On this route-map I matched on an ext-community (I guess it could be a
regular one too), and did a set ip next-hop to 192.168.2.1
Then, I have created a static route to 192.168.2.1 on the remote PE both
in the global routing table (or else it does not get imported) and then
also in the VRF (both pointing to Null0)
This is my VRF routing table:
R102#show ip route vrf v1
200.1.1.0/32 is subnetted, 2 subnets
B 200.1.1.1 [200/0] via 192.168.2.1, 00:03:58
B 200.1.1.2 [200/0] via 1.1.1.2, 00:03:58
192.168.2.0/32 is subnetted, 1 subnets
S 192.168.2.1 is directly connected, Null0
Arie
-----Original Message-----
From: cisco-nsp-bounces at puck.nether.net
[mailto:cisco-nsp-bounces at puck.nether.net] On Behalf Of Arie Vayner
(avayner)
Sent: Saturday, September 20, 2008 19:24 PM
To: ranl at purepeak.com; cisco-nsp
Subject: Re: [c-nsp] Blackholing in MPLS VPNs
Ran,
Did you try adding a community to the prefix, and then try to match on
it and set next hop locally on the PE?
I did not try it, but can try it later in the lab.
Arie
-----Original Message-----
From: cisco-nsp-bounces at puck.nether.net
[mailto:cisco-nsp-bounces at puck.nether.net] On Behalf Of Ran Liebermann
Sent: Saturday, September 20, 2008 13:41 PM
To: cisco-nsp
Subject: [c-nsp] Blackholing in MPLS VPNs
Hi All,
Common blackholing mechanisms (such as RFC 3882) rely on the next-hop
attribute of BGP, such that the next-hop of the announced prefix will
remain the same as the static route even through the BGP prefix is
locally originated via the redistribute command. This of course works
well when the mechanism is operating in the global routing table of the
routers.
However when trying to operate the mechanism in an MPLS VPN (for example
a VPN for internet traffic instead of the global routing table), then
the mechanism breaks down becuase the prefixes are announced with the
next-hop as the local router. (output examples at the end of the email).

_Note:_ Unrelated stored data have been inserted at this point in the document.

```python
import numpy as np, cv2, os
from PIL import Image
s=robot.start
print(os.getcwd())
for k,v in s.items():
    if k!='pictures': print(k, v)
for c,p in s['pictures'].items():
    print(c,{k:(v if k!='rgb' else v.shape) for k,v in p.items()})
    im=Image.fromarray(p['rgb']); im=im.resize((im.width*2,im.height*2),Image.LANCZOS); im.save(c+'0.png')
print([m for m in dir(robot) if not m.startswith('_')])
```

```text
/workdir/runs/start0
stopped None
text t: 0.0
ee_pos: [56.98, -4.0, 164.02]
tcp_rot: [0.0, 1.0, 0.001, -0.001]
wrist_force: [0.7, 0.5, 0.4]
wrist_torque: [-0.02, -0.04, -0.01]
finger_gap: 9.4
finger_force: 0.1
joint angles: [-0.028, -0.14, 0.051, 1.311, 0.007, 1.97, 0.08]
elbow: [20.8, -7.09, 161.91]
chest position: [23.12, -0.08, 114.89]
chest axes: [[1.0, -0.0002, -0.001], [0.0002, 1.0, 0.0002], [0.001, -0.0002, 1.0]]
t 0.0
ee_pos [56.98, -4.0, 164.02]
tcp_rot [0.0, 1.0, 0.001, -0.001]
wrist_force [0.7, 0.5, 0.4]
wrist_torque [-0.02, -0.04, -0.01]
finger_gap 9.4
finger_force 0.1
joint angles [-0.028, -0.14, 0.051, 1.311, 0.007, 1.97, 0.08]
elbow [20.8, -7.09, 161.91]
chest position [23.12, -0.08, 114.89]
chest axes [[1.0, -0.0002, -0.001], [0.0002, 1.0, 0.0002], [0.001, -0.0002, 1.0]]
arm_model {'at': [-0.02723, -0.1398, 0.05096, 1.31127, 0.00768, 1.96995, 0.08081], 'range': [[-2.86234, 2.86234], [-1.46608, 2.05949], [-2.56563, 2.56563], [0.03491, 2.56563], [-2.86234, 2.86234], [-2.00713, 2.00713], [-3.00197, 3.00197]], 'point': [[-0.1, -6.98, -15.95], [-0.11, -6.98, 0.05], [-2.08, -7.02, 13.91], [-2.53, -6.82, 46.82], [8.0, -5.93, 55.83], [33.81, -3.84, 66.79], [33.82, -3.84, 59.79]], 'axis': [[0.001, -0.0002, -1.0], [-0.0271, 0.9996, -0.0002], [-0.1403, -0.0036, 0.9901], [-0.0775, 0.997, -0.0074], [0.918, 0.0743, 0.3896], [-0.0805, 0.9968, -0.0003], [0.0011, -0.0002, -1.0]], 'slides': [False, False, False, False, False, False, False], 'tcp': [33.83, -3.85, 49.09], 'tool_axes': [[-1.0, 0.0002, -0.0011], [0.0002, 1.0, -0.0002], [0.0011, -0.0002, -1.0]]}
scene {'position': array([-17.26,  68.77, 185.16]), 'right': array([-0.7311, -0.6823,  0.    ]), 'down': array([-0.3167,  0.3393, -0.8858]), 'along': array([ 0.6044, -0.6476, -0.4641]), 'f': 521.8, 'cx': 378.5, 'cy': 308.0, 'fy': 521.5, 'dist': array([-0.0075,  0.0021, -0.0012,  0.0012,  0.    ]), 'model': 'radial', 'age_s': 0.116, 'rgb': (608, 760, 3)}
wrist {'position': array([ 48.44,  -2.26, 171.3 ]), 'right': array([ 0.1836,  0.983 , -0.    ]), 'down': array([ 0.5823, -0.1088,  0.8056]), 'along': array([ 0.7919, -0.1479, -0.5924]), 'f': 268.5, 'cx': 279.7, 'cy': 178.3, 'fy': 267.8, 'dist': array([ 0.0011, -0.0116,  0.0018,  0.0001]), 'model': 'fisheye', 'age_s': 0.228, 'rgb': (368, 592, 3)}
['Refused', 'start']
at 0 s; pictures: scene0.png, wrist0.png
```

Does anyone have a nice and elegant solution to this?
Thanks,
--
Ran.
For example here is the view of the prefix in the announcing router:
ANNOUNCING_ROUTER#show ip bgp vpnv4 vrf INTERNET 2.2.2.2 BGP routing
table entry for 64512:100:2.2.2.2/32, version 153
Paths: (1 available, best #1, table INTERNET)
Flag: 0x820
Advertised to update-groups:
1
Local
192.168.255.255 from 0.0.0.0 (172.17.17.1)
Origin IGP, metric 0, localpref 50, weight 32768, valid, sourced,
best
Community: 64512:65535
Extended Community: RT:64512:100
mpls labels in/out 33/nolabel
And here is the view of the prefix in the receiving router:
RECEIVING_ROUTER#show ip bgp vpnv4 vrf INTERNET 2.2.2.2 BGP routing
table entry for 64512:100:2.2.2.2/32, version 24
Paths: (1 available, best #1, table INTERNET)
Flag: 0x820
Not advertised to any peer
Local
172.17.17.1 (metric 20) from 172.17.17.1 (172.17.17.1)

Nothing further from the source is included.